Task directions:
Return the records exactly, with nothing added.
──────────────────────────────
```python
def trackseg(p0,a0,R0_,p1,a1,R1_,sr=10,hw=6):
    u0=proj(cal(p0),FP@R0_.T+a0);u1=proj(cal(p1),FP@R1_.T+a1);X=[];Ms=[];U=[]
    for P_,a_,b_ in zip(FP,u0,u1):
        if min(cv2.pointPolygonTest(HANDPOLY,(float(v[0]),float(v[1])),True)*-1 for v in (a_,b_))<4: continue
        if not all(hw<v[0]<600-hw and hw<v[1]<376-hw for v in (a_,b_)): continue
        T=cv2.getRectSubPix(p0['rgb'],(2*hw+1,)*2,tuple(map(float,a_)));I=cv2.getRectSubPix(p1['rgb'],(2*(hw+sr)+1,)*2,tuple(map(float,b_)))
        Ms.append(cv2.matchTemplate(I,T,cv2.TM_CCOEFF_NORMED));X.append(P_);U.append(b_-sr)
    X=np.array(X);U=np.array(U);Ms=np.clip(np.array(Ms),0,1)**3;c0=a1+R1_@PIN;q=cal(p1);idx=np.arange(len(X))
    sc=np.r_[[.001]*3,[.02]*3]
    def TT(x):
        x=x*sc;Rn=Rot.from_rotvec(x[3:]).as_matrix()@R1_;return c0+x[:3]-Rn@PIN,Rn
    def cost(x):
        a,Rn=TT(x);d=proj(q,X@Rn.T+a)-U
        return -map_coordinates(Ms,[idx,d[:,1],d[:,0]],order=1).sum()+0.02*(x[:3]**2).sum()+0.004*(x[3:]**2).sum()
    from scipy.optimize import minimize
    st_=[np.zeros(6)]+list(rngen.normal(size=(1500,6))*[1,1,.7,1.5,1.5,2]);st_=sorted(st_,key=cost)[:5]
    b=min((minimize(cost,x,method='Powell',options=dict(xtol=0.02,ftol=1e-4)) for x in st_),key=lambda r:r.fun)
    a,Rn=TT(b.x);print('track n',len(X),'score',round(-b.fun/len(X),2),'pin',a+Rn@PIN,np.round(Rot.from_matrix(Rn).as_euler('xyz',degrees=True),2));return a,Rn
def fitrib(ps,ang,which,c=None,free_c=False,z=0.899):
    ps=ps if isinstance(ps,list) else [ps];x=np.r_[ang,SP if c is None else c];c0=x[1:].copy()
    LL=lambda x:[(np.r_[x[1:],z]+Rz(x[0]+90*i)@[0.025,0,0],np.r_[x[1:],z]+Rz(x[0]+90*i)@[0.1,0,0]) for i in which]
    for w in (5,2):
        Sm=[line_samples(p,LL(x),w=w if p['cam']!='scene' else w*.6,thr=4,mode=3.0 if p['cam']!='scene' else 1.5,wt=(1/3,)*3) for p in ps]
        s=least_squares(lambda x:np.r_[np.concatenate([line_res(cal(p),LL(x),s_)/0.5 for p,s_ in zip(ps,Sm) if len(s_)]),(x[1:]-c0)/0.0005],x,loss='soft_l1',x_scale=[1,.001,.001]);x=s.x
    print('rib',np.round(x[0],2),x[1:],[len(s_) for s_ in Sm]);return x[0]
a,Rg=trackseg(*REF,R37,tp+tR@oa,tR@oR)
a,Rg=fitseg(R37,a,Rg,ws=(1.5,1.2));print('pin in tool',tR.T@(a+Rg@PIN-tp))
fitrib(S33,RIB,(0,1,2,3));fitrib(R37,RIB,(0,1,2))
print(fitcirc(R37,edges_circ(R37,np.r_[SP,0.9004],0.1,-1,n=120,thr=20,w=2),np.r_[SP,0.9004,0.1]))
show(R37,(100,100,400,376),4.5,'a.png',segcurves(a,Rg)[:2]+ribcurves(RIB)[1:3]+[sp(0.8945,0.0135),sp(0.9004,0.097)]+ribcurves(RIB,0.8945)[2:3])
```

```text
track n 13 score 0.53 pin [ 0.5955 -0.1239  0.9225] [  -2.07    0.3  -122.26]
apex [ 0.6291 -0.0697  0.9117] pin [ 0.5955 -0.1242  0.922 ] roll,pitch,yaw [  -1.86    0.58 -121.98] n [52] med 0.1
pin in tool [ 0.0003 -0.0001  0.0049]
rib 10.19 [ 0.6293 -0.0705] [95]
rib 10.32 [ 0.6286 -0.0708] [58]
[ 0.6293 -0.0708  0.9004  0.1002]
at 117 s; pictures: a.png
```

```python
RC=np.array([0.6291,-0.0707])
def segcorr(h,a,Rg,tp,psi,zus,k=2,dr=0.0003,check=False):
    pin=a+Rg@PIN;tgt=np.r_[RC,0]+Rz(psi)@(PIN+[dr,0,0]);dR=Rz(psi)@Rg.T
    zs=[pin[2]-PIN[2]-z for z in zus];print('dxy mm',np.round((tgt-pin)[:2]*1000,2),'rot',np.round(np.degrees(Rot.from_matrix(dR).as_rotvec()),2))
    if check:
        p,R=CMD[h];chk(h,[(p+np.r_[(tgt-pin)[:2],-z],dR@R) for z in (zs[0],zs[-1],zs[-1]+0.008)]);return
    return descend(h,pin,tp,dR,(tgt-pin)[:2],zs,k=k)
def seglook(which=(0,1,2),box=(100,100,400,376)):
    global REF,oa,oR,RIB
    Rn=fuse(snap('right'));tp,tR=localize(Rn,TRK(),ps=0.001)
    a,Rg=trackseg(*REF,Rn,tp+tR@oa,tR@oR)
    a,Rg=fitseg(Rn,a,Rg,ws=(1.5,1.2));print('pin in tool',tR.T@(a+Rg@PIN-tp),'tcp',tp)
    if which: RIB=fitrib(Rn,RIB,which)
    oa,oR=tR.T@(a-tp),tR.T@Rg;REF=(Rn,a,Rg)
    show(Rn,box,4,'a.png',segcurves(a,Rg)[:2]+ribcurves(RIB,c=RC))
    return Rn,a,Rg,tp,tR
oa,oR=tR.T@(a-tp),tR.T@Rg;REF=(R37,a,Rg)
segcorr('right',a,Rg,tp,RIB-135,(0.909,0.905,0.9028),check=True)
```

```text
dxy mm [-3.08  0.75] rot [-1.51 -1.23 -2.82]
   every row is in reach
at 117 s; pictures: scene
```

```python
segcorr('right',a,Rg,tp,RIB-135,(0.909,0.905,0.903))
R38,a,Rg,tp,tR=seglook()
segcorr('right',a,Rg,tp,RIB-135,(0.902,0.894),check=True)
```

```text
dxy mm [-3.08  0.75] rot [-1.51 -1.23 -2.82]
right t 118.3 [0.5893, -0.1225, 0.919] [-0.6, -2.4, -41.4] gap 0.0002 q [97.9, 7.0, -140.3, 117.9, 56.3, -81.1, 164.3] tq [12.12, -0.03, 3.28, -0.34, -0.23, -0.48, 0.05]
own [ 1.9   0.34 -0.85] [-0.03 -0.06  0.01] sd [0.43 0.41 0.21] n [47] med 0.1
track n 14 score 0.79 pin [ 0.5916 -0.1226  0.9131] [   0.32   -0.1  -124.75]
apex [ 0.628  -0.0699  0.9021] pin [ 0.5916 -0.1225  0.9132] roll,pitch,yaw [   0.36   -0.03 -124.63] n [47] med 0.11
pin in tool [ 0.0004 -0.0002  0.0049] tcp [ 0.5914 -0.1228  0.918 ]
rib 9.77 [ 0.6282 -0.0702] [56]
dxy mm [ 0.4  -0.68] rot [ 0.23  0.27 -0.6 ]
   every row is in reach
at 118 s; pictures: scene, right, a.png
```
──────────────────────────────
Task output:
```python
def trackseg(p0,a0,R0_,p1,a1,R1_,sr=10,hw=6):
    u0=proj(cal(p0),FP@R0_.T+a0);u1=proj(cal(p1),FP@R1_.T+a1);X=[];Ms=[];U=[]
    for P_,a_,b_ in zip(FP,u0,u1):
        if min(cv2.pointPolygonTest(HANDPOLY,(float(v[0]),float(v[1])),True)*-1 for v in (a_,b_))<4: continue
        if not all(hw<v[0]<600-hw and hw<v[1]<376-hw for v in (a_,b_)): continue
        T=cv2.getRectSubPix(p0['rgb'],(2*hw+1,)*2,tuple(map(float,a_)));I=cv2.getRectSubPix(p1['rgb'],(2*(hw+sr)+1,)*2,tuple(map(float,b_)))
        Ms.append(cv2.matchTemplate(I,T,cv2.TM_CCOEFF_NORMED));X.append(P_);U.append(b_-sr)
    X=np.array(X);U=np.array(U);Ms=np.clip(np.array(Ms),0,1)**3;c0=a1+R1_@PIN;q=cal(p1);idx=np.arange(len(X))
    sc=np.r_[[.001]*3,[.02]*3]
    def TT(x):
        x=x*sc;Rn=Rot.from_rotvec(x[3:]).as_matrix()@R1_;return c0+x[:3]-Rn@PIN,Rn
    def cost(x):
        a,Rn=TT(x);d=proj(q,X@Rn.T+a)-U
        return -map_coordinates(Ms,[idx,d[:,1],d[:,0]],order=1).sum()+0.02*(x[:3]**2).sum()+0.004*(x[3:]**2).sum()
    from scipy.optimize import minimize
    st_=[np.zeros(6)]+list(rngen.normal(size=(1500,6))*[1,1,.7,1.5,1.5,2]);st_=sorted(st_,key=cost)[:5]
    b=min((minimize(cost,x,method='Powell',options=dict(xtol=0.02,ftol=1e-4)) for x in st_),key=lambda r:r.fun)
    a,Rn=TT(b.x);print('track n',len(X),'score',round(-b.fun/len(X),2),'pin',a+Rn@PIN,np.round(Rot.from_matrix(Rn).as_euler('xyz',degrees=True),2));return a,Rn
def fitrib(ps,ang,which,c=None,free_c=False,z=0.899):
    ps=ps if isinstance(ps,list) else [ps];x=np.r_[ang,SP if c is None else c];c0=x[1:].copy()
    LL=lambda x:[(np.r_[x[1:],z]+Rz(x[0]+90*i)@[0.025,0,0],np.r_[x[1:],z]+Rz(x[0]+90*i)@[0.1,0,0]) for i in which]
    for w in (5,2):
        Sm=[line_samples(p,LL(x),w=w if p['cam']!='scene' else w*.6,thr=4,mode=3.0 if p['cam']!='scene' else 1.5,wt=(1/3,)*3) for p in ps]
        s=least_squares(lambda x:np.r_[np.concatenate([line_res(cal(p),LL(x),s_)/0.5 for p,s_ in zip(ps,Sm) if len(s_)]),(x[1:]-c0)/0.0005],x,loss='soft_l1',x_scale=[1,.001,.001]);x=s.x
    print('rib',np.round(x[0],2),x[1:],[len(s_) for s_ in Sm]);return x[0]
a,Rg=trackseg(*REF,R37,tp+tR@oa,tR@oR)
a,Rg=fitseg(R37,a,Rg,ws=(1.5,1.2));print('pin in tool',tR.T@(a+Rg@PIN-tp))
fitrib(S33,RIB,(0,1,2,3));fitrib(R37,RIB,(0,1,2))
print(fitcirc(R37,edges_circ(R37,np.r_[SP,0.9004],0.1,-1,n=120,thr=20,w=2),np.r_[SP,0.9004,0.1]))
show(R37,(100,100,400,376),4.5,'a.png',segcurves(a,Rg)[:2]+ribcurves(RIB)[1:3]+[sp(0.8945,0.0135),sp(0.9004,0.097)]+ribcurves(RIB,0.8945)[2:3])
```

```text
track n 13 score 0.53 pin [ 0.5955 -0.1239  0.9225] [  -2.07    0.3  -122.26]
apex [ 0.6291 -0.0697  0.9117] pin [ 0.5955 -0.1242  0.922 ] roll,pitch,yaw [  -1.86    0.58 -121.98] n [52] med 0.1
pin in tool [ 0.0003 -0.0001  0.0049]
rib 10.19 [ 0.6293 -0.0705] [95]
rib 10.32 [ 0.6286 -0.0708] [58]
[ 0.6293 -0.0708  0.9004  0.1002]
at 117 s; pictures: a.png
```

```python
RC=np.array([0.6291,-0.0707])
def segcorr(h,a,Rg,tp,psi,zus,k=2,dr=0.0003,check=False):
    pin=a+Rg@PIN;tgt=np.r_[RC,0]+Rz(psi)@(PIN+[dr,0,0]);dR=Rz(psi)@Rg.T
    zs=[pin[2]-PIN[2]-z for z in zus];print('dxy mm',np.round((tgt-pin)[:2]*1000,2),'rot',np.round(np.degrees(Rot.from_matrix(dR).as_rotvec()),2))
    if check:
        p,R=CMD[h];chk(h,[(p+np.r_[(tgt-pin)[:2],-z],dR@R) for z in (zs[0],zs[-1],zs[-1]+0.008)]);return
    return descend(h,pin,tp,dR,(tgt-pin)[:2],zs,k=k)
def seglook(which=(0,1,2),box=(100,100,400,376)):
    global REF,oa,oR,RIB
    Rn=fuse(snap('right'));tp,tR=localize(Rn,TRK(),ps=0.001)
    a,Rg=trackseg(*REF,Rn,tp+tR@oa,tR@oR)
    a,Rg=fitseg(Rn,a,Rg,ws=(1.5,1.2));print('pin in tool',tR.T@(a+Rg@PIN-tp),'tcp',tp)
    if which: RIB=fitrib(Rn,RIB,which)
    oa,oR=tR.T@(a-tp),tR.T@Rg;REF=(Rn,a,Rg)
    show(Rn,box,4,'a.png',segcurves(a,Rg)[:2]+ribcurves(RIB,c=RC))
    return Rn,a,Rg,tp,tR
oa,oR=tR.T@(a-tp),tR.T@Rg;REF=(R37,a,Rg)
segcorr('right',a,Rg,tp,RIB-135,(0.909,0.905,0.9028),check=True)
```

```text
dxy mm [-3.08  0.75] rot [-1.51 -1.23 -2.82]
   every row is in reach
at 117 s; pictures: scene
```

```python
segcorr('right',a,Rg,tp,RIB-135,(0.909,0.905,0.903))
R38,a,Rg,tp,tR=seglook()
segcorr('right',a,Rg,tp,RIB-135,(0.902,0.894),check=True)
```

```text
dxy mm [-3.08  0.75] rot [-1.51 -1.23 -2.82]
right t 118.3 [0.5893, -0.1225, 0.919] [-0.6, -2.4, -41.4] gap 0.0002 q [97.9, 7.0, -140.3, 117.9, 56.3, -81.1, 164.3] tq [12.12, -0.03, 3.28, -0.34, -0.23, -0.48, 0.05]
own [ 1.9   0.34 -0.85] [-0.03 -0.06  0.01] sd [0.43 0.41 0.21] n [47] med 0.1
track n 14 score 0.79 pin [ 0.5916 -0.1226  0.9131] [   0.32   -0.1  -124.75]
apex [ 0.628  -0.0699  0.9021] pin [ 0.5916 -0.1225  0.9132] roll,pitch,yaw [   0.36   -0.03 -124.63] n [47] med 0.11
pin in tool [ 0.0004 -0.0002  0.0049] tcp [ 0.5914 -0.1228  0.918 ]
rib 9.77 [ 0.6282 -0.0702] [56]
dxy mm [ 0.4  -0.68] rot [ 0.23  0.27 -0.6 ]
   every row is in reach
at 118 s; pictures: scene, right, a.png
```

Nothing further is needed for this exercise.